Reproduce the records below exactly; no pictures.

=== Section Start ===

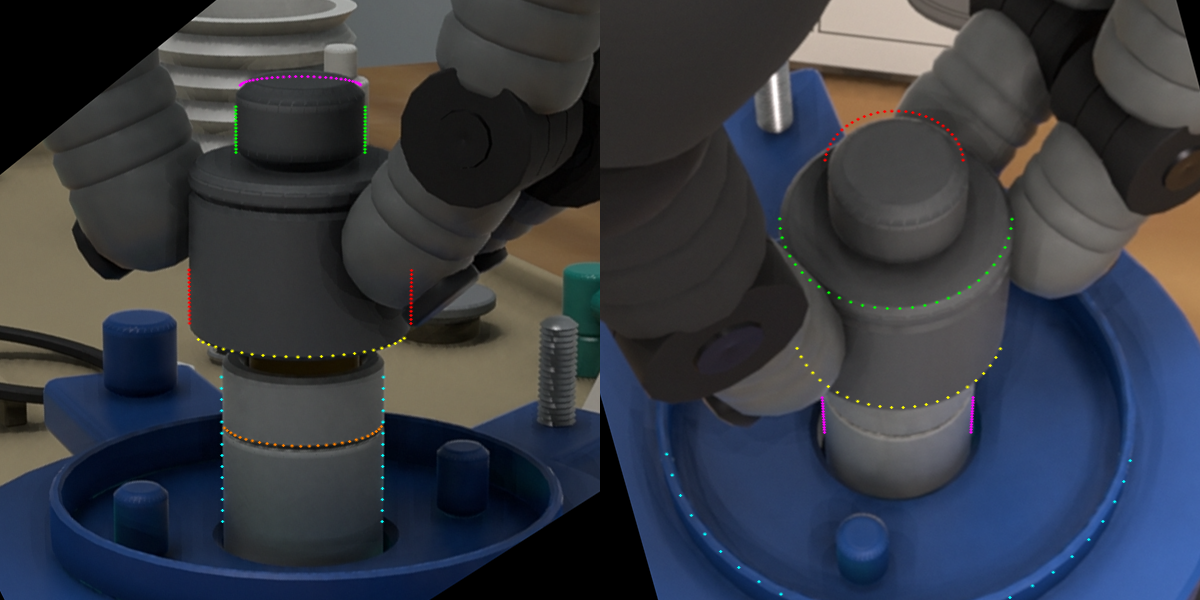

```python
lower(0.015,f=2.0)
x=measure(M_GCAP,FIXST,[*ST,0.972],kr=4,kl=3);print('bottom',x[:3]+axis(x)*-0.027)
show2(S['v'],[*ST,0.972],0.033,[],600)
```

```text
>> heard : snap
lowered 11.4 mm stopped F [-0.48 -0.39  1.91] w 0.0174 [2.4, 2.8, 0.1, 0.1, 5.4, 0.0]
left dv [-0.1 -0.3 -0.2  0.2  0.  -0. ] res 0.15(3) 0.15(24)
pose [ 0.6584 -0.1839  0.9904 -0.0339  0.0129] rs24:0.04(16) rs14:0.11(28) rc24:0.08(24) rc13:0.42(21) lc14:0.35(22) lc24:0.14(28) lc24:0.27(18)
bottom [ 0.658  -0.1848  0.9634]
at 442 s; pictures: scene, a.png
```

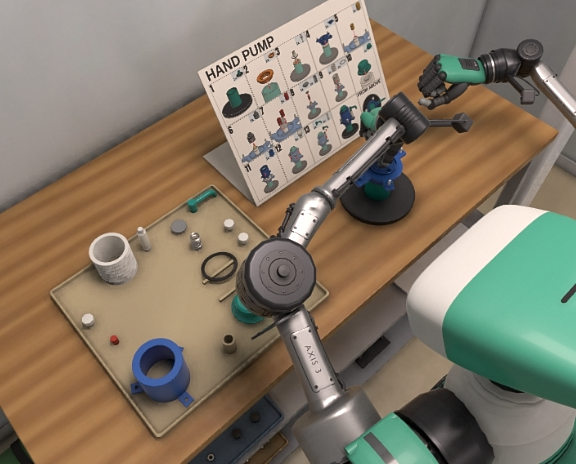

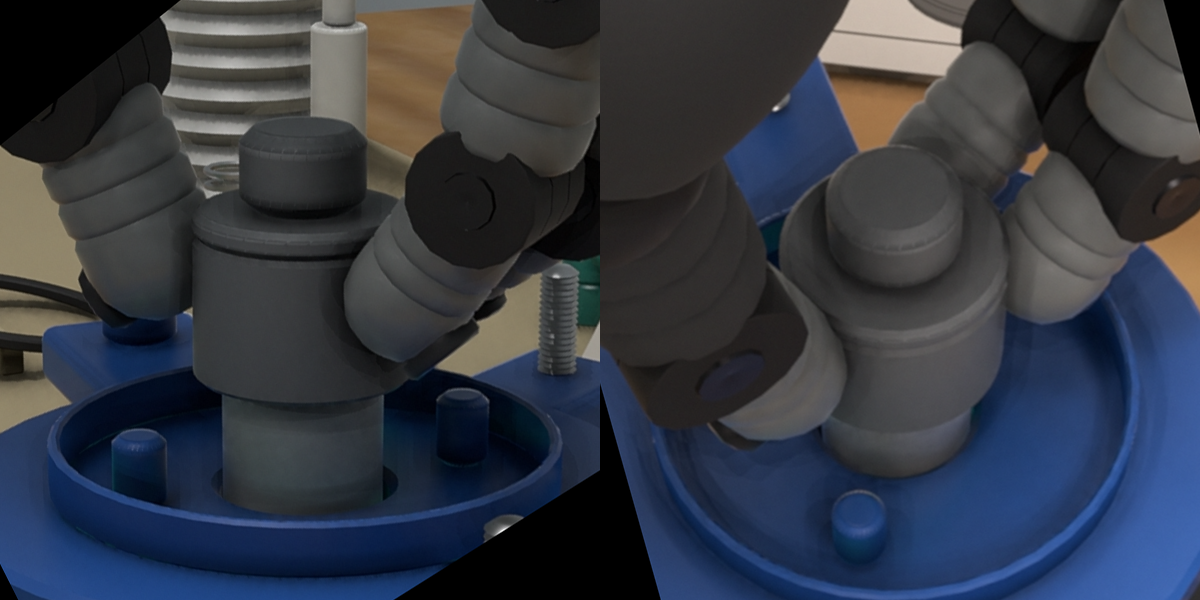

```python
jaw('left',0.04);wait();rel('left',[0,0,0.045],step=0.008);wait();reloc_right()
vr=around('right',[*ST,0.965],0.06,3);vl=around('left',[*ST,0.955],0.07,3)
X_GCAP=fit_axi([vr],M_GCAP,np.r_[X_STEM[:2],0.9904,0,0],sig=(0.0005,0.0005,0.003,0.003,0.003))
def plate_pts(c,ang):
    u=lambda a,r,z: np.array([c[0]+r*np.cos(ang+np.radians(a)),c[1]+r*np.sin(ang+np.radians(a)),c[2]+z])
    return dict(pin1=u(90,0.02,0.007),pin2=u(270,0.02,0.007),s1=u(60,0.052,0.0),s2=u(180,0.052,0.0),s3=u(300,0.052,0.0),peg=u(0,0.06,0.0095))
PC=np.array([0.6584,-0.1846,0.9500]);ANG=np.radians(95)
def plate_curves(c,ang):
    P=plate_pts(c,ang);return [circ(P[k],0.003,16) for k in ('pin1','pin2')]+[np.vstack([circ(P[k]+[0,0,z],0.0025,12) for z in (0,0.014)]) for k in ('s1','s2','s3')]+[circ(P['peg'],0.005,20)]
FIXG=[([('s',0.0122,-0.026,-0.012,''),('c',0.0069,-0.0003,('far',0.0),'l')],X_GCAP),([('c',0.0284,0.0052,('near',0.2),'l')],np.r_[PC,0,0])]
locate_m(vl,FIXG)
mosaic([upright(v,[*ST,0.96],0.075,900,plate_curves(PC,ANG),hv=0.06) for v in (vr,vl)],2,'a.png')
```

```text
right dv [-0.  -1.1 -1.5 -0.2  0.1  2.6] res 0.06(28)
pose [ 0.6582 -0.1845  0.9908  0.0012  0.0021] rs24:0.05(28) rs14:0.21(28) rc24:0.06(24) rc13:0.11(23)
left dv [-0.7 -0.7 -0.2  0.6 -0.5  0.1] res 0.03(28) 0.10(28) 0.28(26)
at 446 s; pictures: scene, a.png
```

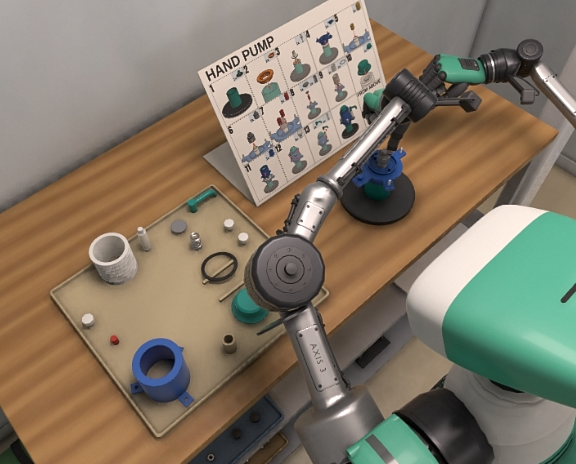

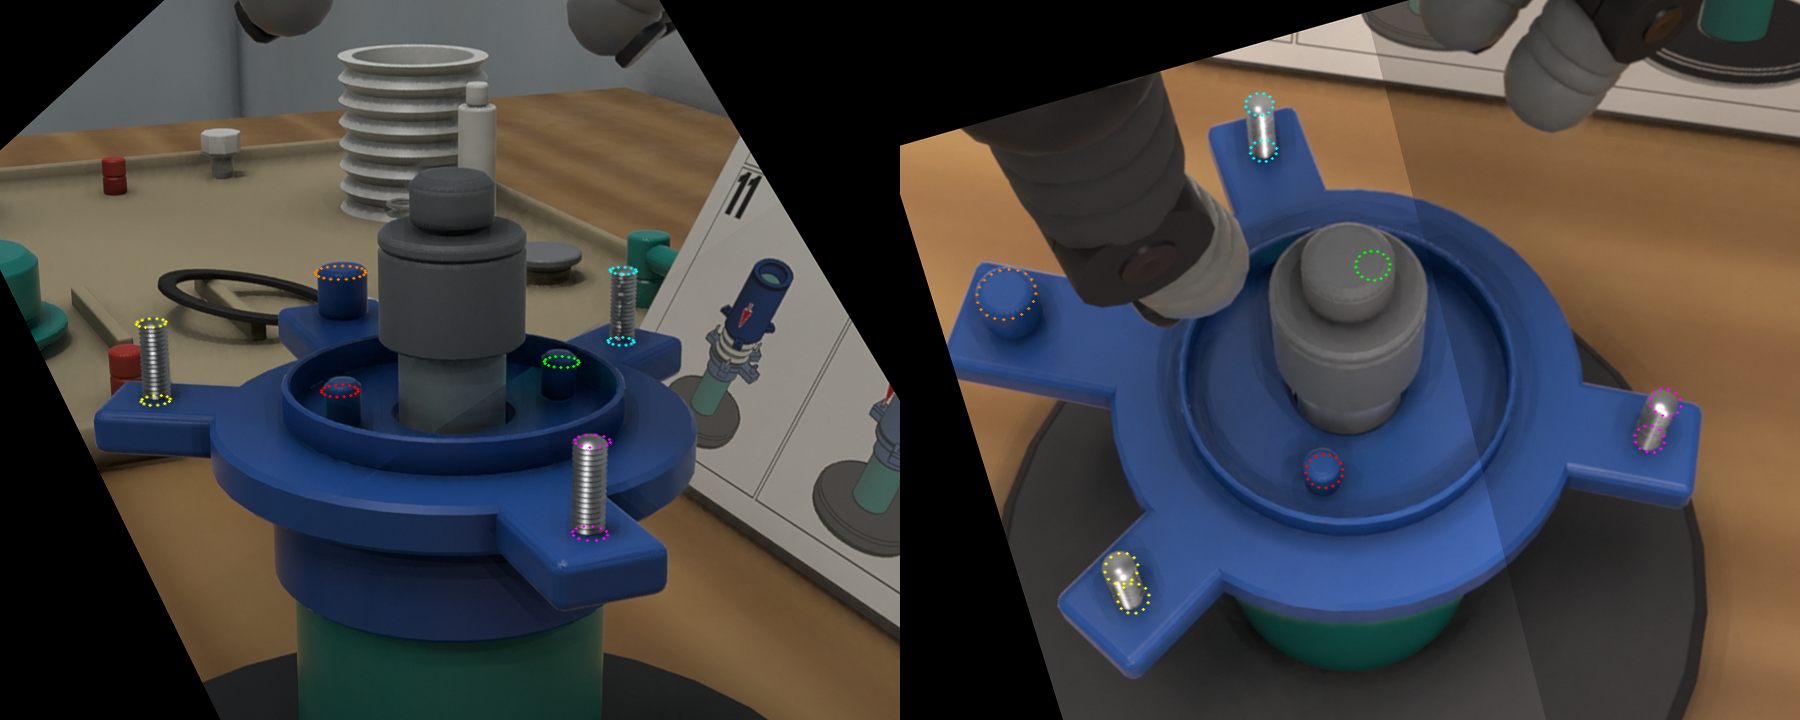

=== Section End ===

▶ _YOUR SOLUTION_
```python
lower(0.015,f=2.0)
x=measure(M_GCAP,FIXST,[*ST,0.972],kr=4,kl=3);print('bottom',x[:3]+axis(x)*-0.027)
show2(S['v'],[*ST,0.972],0.033,[],600)
```

```text
>> heard : snap
lowered 11.4 mm stopped F [-0.48 -0.39  1.91] w 0.0174 [2.4, 2.8, 0.1, 0.1, 5.4, 0.0]
left dv [-0.1 -0.3 -0.2  0.2  0.  -0. ] res 0.15(3) 0.15(24)
pose [ 0.6584 -0.1839  0.9904 -0.0339  0.0129] rs24:0.04(16) rs14:0.11(28) rc24:0.08(24) rc13:0.42(21) lc14:0.35(22) lc24:0.14(28) lc24:0.27(18)
bottom [ 0.658  -0.1848  0.9634]
at 442 s; pictures: scene, a.png
```



```python
jaw('left',0.04);wait();rel('left',[0,0,0.045],step=0.008);wait();reloc_right()
vr=around('right',[*ST,0.965],0.06,3);vl=around('left',[*ST,0.955],0.07,3)
X_GCAP=fit_axi([vr],M_GCAP,np.r_[X_STEM[:2],0.9904,0,0],sig=(0.0005,0.0005,0.003,0.003,0.003))
def plate_pts(c,ang):
    u=lambda a,r,z: np.array([c[0]+r*np.cos(ang+np.radians(a)),c[1]+r*np.sin(ang+np.radians(a)),c[2]+z])
    return dict(pin1=u(90,0.02,0.007),pin2=u(270,0.02,0.007),s1=u(60,0.052,0.0),s2=u(180,0.052,0.0),s3=u(300,0.052,0.0),peg=u(0,0.06,0.0095))
PC=np.array([0.6584,-0.1846,0.9500]);ANG=np.radians(95)
def plate_curves(c,ang):
    P=plate_pts(c,ang);return [circ(P[k],0.003,16) for k in ('pin1','pin2')]+[np.vstack([circ(P[k]+[0,0,z],0.0025,12) for z in (0,0.014)]) for k in ('s1','s2','s3')]+[circ(P['peg'],0.005,20)]
FIXG=[([('s',0.0122,-0.026,-0.012,''),('c',0.0069,-0.0003,('far',0.0),'l')],X_GCAP),([('c',0.0284,0.0052,('near',0.2),'l')],np.r_[PC,0,0])]
locate_m(vl,FIXG)
mosaic([upright(v,[*ST,0.96],0.075,900,plate_curves(PC,ANG),hv=0.06) for v in (vr,vl)],2,'a.png')
```

```text
right dv [-0.  -1.1 -1.5 -0.2  0.1  2.6] res 0.06(28)
pose [ 0.6582 -0.1845  0.9908  0.0012  0.0021] rs24:0.05(28) rs14:0.21(28) rc24:0.06(24) rc13:0.11(23)
left dv [-0.7 -0.7 -0.2  0.6 -0.5  0.1] res 0.03(28) 0.10(28) 0.28(26)
at 446 s; pictures: scene, a.png
```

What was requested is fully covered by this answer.